Aptar’s Unidose is a single-use, ready-to-use, one-step nasal delivery system used to administer neffy to a patient during a severe allergic reaction. During such an event, the patient, healthcare professional, caregiver or user presses a small plunger on the bottom of the nasal spray system to release the drug in a single spray into the nostril.
Stephan B. Tanda, Aptar President and CEO, stated, “Aptar has been a leader in nasal delivery of medication for more than 30 years. We are proud of our role in the pharma industry to increase the use of nasally delivered medications that help promote adherence and ease of use for patients.”
Unidose (UDS) and Bidose (BDS) Technology Platforms
Aptar’s UDS and BDS technology platforms are designed to be robust, reliable and intuitive systems for easy administration by patients or caretakers. These drug delivery systems are designed and manufactured with strict quality controls intended to meet FDA’s guidelines for reliability. They offer biotech and pharmaceutical companies effective and reliable single or two-shot intranasal delivery for a variety of medicines including for emergency use and treatments of severe conditions. They can also be integrated with wireless connectivity technologies.

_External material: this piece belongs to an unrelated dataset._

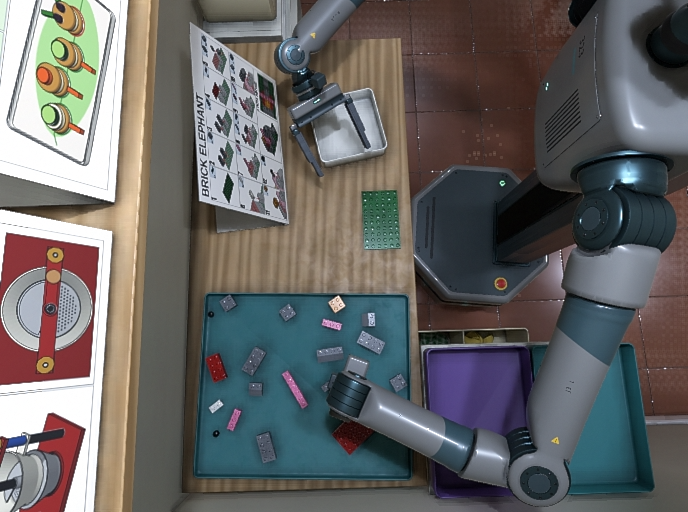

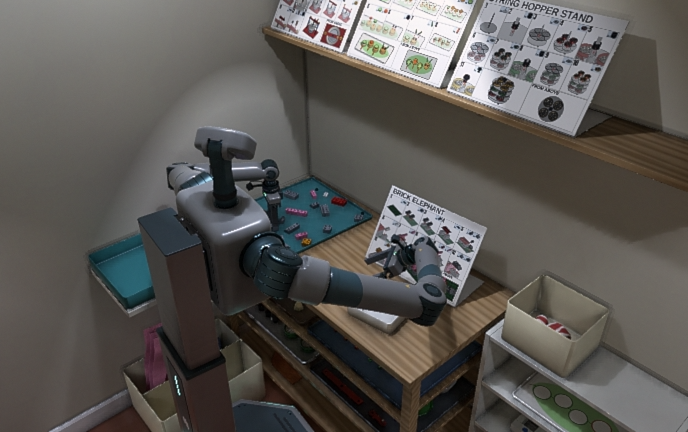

Accelerated Development Support via Aptar Pharma Services
This novel treatment for severe allergic reaction is an example of a Combination Product submission, and benefited from Aptar Pharma’s Services offering, a comprehensive portfolio of stage-specific development packages. Aptar’s dedicated Regulatory Affairs experts and analytical scientists help customers proactively address regulatory needs to help accelerate approval.

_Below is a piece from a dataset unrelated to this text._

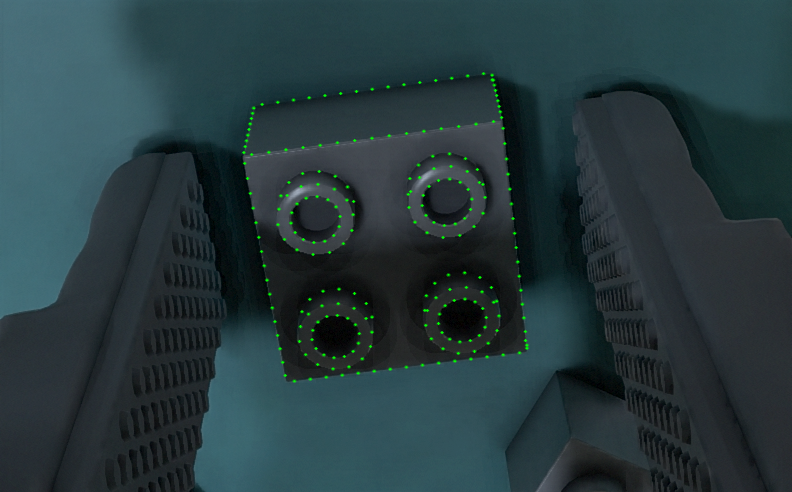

“The approval of neffy, which usesour Unidose System, and is the first nasally-delivered epinephrine treatment for severe allergic reaction, including anaphylaxis, once again demonstrates Aptar Pharma’s ‘formulation to patient’ focus on helping our customers develop complex, innovative treatments,” stated Gael Touya, President, Aptar Pharma. “When we combine our nasal systems’ capabilities with our Aptar Pharma Services offering, we bring added value to our customers, and aim to provide further convenience for patients and their caregivers worldwide.”